Novel Peptides Activate GRP78 Heat Shock Protein Receptor as a New Target for Angiogenesis

Background: Impaired angiogenesis is one of the features of ischemic diseases. For the last decade the most established target for therapeutic angiogenesis has been VEGF and its receptors. However clinical trials to alleviate ischemia have been disappointing indicating the need for new molecules and molecular targets. We have identified a heat shock protein GRP78 on endothelial cell membranes as a novel target for angiogenesis that is independent of VEGF. We have demonstrated that binding to this target by a synthetic 12 amino acid peptide RoY induced therapeutic angiogenesis. A single local administration of the peptide significantly restored blood perfusion in mice post femoral artery excision. Recently, we have also demonstrated that intravenous administration of the peptide to mice with acute myocardial infarction resulted in increased capillary density in the ischemic tissue. Our aim was to study membrane GRP78 as a new target for angiogenesis and to identify its natural ligand.
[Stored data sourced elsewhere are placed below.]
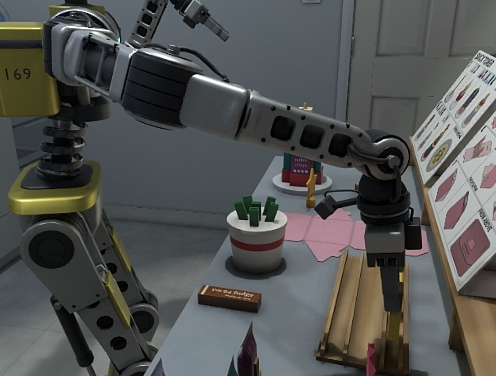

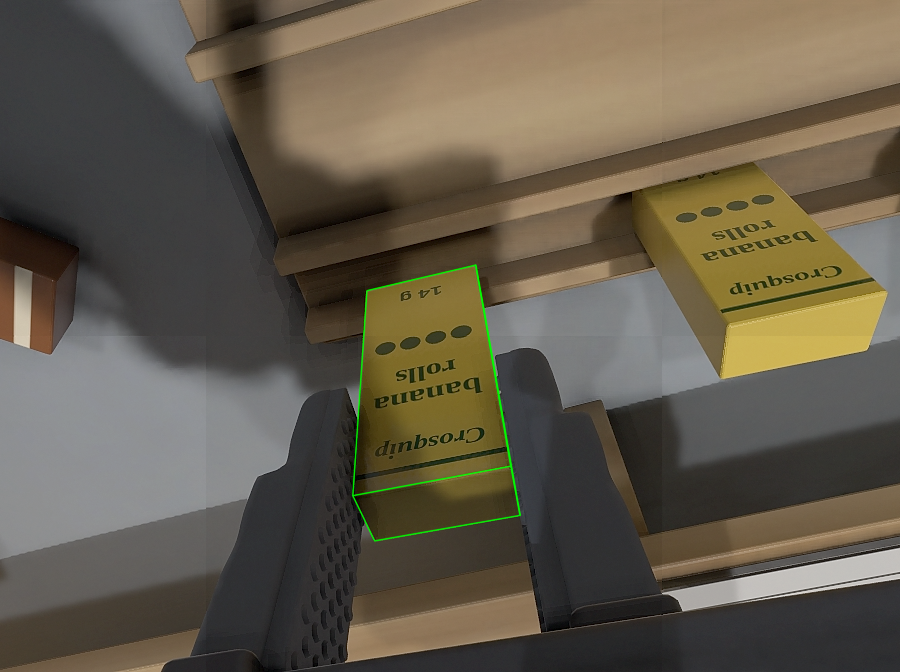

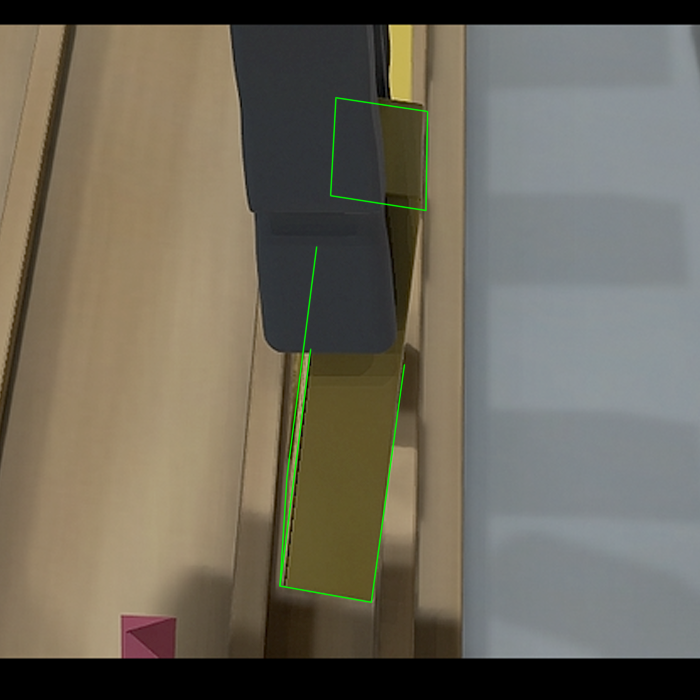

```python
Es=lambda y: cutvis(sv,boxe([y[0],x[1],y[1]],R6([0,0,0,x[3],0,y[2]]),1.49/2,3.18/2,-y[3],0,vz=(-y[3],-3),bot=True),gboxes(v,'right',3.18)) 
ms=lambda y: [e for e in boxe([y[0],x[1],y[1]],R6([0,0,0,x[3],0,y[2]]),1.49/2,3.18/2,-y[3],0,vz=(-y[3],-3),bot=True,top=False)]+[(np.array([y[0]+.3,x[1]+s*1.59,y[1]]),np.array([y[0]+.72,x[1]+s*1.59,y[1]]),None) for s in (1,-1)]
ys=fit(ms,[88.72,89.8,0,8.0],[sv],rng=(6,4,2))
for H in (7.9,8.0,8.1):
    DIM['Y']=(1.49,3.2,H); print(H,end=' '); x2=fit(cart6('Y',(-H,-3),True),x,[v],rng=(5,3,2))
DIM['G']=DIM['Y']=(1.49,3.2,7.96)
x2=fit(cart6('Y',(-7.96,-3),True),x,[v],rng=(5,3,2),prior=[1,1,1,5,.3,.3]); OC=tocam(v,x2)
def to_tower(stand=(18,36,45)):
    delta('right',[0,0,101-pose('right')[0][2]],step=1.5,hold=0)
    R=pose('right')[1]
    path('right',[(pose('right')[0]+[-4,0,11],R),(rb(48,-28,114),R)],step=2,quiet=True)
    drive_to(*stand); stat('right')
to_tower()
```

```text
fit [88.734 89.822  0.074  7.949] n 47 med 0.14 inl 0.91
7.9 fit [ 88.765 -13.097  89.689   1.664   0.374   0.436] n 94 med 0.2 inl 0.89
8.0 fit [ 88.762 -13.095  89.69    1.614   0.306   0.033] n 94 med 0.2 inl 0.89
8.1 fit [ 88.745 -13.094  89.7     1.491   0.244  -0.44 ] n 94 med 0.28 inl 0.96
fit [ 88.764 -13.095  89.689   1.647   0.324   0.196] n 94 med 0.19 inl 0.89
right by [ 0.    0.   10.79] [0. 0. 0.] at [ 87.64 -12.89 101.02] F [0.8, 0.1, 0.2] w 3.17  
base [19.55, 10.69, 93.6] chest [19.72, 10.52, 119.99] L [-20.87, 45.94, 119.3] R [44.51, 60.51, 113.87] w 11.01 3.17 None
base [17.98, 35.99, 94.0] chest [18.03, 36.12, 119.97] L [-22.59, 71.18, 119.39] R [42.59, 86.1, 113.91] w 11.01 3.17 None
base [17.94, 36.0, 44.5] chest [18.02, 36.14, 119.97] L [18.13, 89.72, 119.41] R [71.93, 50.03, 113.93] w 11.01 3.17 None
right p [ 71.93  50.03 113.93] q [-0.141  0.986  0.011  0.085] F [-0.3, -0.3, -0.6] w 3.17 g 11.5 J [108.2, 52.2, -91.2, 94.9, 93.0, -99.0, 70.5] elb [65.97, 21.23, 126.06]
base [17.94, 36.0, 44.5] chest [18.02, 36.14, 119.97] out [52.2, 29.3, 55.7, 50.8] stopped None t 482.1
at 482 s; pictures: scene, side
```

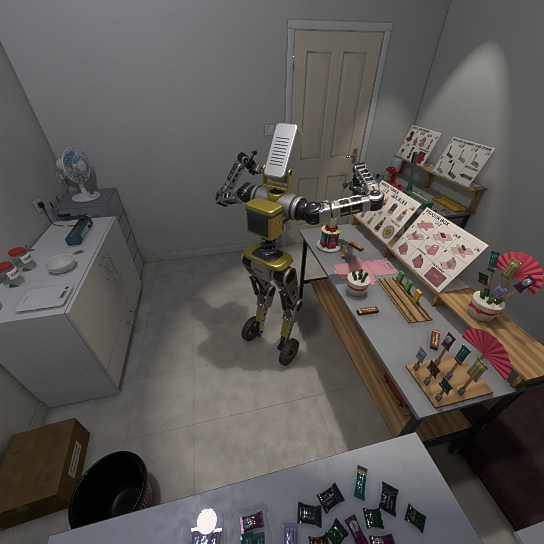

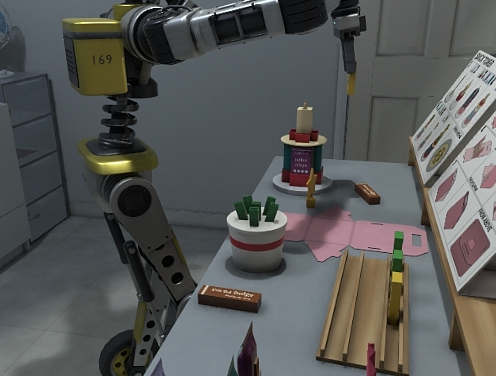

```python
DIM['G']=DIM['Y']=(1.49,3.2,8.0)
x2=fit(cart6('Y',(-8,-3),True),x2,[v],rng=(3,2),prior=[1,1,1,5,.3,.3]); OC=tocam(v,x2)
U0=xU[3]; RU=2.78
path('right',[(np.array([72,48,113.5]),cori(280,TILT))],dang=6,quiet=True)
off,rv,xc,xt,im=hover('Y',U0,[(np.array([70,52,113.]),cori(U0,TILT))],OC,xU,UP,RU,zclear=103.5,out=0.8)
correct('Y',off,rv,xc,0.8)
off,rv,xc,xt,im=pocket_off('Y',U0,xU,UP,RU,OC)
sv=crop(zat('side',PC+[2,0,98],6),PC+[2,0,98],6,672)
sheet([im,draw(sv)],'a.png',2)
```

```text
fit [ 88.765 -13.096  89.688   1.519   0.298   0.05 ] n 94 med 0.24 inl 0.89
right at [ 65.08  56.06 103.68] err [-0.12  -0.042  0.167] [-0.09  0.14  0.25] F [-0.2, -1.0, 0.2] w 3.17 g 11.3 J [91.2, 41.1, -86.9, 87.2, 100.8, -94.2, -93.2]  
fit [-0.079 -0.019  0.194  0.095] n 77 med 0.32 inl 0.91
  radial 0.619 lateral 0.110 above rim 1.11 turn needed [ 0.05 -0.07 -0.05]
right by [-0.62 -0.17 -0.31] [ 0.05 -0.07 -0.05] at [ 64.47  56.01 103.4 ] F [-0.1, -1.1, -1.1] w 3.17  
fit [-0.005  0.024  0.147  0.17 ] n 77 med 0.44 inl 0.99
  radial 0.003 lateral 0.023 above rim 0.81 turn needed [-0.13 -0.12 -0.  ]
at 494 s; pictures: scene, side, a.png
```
Results: FACS analysis of endothelial cell cultures demonstrated that membrane GRP78 is increased under hypoxic conditions. In order to identify a natural ligand to GRP78, we used protein data base search. ADAM15, a disintegrin and metalloprotease glycoprotein was found to contain four out of twelve identical amino acids to the synthetic RoY peptide. We have therefore synthesized three peptides from the metalloprotease domain and studied endothelial cell binding, proliferation, migration and tube formation under hypoxia in the presence of these peptides. One of the peptides, termed ADoPep1, exhibited a significant angiogenic activity invitro and restored blood perfusion in a mouse hind limb ischemia model. Histological examinations showed an increase in capillary density, a decrease in GRP78 positive cells and apoptotic cells one week post treatment of ischemic leg with ADoPep1. We demonstrated that ADoPep1 inhibited endothelial cell hypoxia-induced apoptosis but not CoCl₂ induced apoptosis. We therefore suggest a possible mechanism of angiogenesis by inhibition of hypoxia-induced apoptosis is manifested through GRP78 receptor induced by ADAM15 derived peptide.

Conclusions: The peptide derived from ADAM15 induces angiogenesis by the activation of membrane GRP78 under hypoxia which may lead to the development of novel therapeutics for ischemic diseases. This study contributes to the search for new molecules that activates a new target for therapeutic angiogenesis in ischemic diseases.